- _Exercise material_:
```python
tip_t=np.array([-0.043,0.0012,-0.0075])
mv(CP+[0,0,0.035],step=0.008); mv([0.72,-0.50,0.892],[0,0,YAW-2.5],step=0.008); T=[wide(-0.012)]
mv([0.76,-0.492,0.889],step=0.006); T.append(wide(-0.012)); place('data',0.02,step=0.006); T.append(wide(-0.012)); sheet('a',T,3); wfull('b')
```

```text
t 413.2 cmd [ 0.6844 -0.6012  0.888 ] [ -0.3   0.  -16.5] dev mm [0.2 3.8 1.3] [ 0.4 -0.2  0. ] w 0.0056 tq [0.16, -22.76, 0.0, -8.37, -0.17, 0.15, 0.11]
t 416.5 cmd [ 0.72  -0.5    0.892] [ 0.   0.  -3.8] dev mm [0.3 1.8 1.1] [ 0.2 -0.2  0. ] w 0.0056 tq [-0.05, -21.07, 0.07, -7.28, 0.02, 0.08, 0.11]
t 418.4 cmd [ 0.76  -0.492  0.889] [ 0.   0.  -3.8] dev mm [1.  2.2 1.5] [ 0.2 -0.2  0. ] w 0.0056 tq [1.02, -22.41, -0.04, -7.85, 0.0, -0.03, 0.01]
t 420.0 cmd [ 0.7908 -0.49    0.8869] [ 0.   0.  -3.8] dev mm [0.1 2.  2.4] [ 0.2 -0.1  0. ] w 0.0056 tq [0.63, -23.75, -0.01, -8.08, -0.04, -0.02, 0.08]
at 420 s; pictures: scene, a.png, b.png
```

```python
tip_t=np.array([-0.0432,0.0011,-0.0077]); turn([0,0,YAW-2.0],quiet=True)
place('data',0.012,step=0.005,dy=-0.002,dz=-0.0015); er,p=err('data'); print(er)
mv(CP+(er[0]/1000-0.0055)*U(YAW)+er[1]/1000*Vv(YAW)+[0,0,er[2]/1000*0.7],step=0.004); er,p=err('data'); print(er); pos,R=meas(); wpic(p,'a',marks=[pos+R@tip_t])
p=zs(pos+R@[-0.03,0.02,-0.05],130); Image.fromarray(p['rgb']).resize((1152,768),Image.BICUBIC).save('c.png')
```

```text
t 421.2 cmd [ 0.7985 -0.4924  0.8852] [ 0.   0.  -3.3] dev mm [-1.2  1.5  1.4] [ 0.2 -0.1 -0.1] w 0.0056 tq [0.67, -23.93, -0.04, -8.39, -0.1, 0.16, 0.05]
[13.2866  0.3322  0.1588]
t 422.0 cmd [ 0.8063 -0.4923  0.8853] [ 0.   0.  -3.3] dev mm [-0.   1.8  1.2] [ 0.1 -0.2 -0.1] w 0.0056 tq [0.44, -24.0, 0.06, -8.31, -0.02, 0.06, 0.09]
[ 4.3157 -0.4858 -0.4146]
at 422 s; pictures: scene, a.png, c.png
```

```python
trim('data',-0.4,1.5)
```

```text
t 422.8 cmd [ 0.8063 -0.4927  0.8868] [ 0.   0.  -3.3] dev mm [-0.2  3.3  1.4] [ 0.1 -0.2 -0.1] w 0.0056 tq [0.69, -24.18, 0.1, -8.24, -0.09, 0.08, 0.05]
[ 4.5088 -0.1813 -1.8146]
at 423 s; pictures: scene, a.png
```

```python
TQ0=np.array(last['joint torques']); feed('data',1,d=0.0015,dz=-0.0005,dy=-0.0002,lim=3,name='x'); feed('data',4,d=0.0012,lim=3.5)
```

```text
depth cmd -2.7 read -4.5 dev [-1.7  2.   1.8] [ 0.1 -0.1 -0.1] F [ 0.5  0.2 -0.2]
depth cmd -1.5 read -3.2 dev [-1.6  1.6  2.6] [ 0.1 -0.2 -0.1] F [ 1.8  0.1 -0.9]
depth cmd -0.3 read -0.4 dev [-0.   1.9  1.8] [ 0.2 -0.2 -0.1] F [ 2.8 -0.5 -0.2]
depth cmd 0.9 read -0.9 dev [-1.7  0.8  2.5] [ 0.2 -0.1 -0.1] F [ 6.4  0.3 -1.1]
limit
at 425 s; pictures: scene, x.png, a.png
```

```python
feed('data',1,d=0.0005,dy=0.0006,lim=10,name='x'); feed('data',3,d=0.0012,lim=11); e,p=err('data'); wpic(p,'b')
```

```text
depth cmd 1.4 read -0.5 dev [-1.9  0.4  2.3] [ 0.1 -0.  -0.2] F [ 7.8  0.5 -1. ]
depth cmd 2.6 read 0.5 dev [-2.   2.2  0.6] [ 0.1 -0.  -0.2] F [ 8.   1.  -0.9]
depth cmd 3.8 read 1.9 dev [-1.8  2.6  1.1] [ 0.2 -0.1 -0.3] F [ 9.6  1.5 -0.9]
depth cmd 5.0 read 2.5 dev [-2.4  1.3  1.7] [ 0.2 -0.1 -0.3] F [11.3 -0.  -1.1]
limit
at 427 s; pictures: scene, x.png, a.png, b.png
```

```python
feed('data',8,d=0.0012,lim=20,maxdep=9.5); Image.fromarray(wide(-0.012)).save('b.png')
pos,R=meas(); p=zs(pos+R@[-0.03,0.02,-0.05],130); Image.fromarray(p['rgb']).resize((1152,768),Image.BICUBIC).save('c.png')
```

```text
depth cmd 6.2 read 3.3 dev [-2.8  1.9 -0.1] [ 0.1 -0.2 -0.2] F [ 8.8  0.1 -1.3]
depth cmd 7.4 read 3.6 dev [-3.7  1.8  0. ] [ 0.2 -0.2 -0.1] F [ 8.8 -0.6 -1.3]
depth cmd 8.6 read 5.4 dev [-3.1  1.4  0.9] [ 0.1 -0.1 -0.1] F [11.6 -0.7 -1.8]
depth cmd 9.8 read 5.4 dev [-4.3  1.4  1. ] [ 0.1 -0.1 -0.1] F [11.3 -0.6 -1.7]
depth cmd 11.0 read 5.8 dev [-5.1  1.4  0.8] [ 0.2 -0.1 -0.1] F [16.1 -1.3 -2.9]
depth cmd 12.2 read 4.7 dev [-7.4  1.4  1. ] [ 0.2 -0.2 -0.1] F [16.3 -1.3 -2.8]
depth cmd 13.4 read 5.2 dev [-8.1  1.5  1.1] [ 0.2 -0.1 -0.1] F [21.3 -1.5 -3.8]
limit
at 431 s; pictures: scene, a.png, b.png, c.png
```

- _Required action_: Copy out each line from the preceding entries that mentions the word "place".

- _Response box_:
mv([0.76,-0.492,0.889],step=0.006); T.append(wide(-0.012)); place('data',0.02,step=0.006); T.append(wide(-0.012)); sheet('a',T,3); wfull('b')
place('data',0.012,step=0.005,dy=-0.002,dz=-0.0015); er,p=err('data'); print(er)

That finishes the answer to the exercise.